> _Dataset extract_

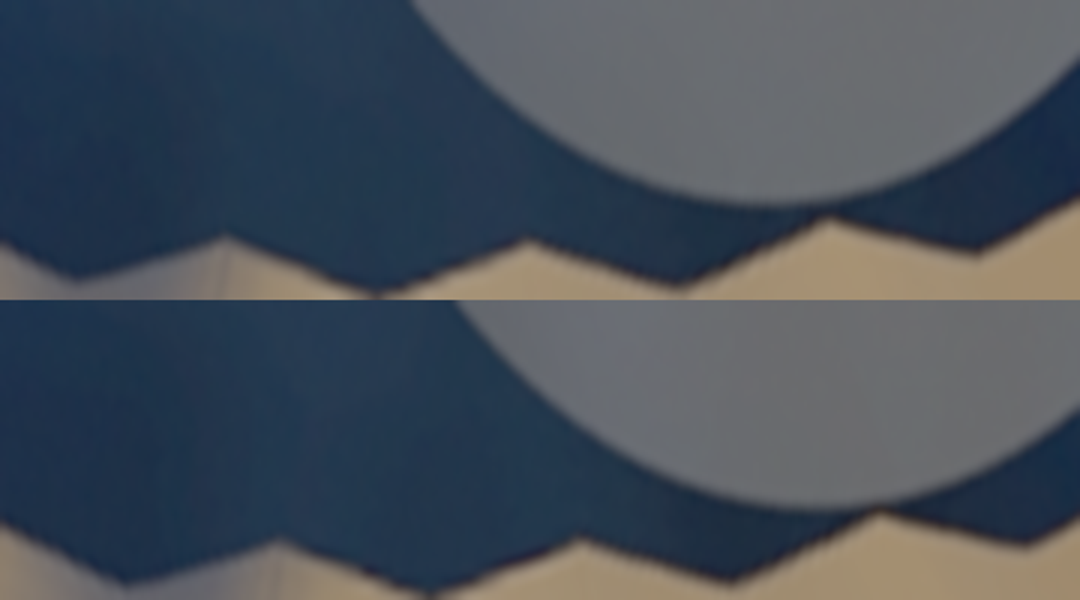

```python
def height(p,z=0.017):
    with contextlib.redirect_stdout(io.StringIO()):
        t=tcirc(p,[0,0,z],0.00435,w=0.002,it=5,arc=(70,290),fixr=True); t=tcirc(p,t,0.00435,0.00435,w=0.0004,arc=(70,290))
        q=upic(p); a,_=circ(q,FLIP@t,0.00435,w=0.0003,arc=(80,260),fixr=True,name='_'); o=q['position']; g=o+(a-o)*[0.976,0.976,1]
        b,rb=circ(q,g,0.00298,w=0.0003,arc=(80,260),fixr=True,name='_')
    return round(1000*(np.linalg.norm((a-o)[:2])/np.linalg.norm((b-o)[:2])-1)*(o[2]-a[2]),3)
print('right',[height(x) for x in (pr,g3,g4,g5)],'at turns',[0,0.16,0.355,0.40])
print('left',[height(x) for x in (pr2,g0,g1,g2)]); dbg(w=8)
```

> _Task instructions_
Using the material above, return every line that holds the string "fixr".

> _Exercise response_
        t=tcirc(p,[0,0,z],0.00435,w=0.002,it=5,arc=(70,290),fixr=True); t=tcirc(p,t,0.00435,0.00435,w=0.0004,arc=(70,290))
        q=upic(p); a,_=circ(q,FLIP@t,0.00435,w=0.0003,arc=(80,260),fixr=True,name='_'); o=q['position']; g=o+(a-o)*[0.976,0.976,1]
        b,rb=circ(q,g,0.00298,w=0.0003,arc=(80,260),fixr=True,name='_')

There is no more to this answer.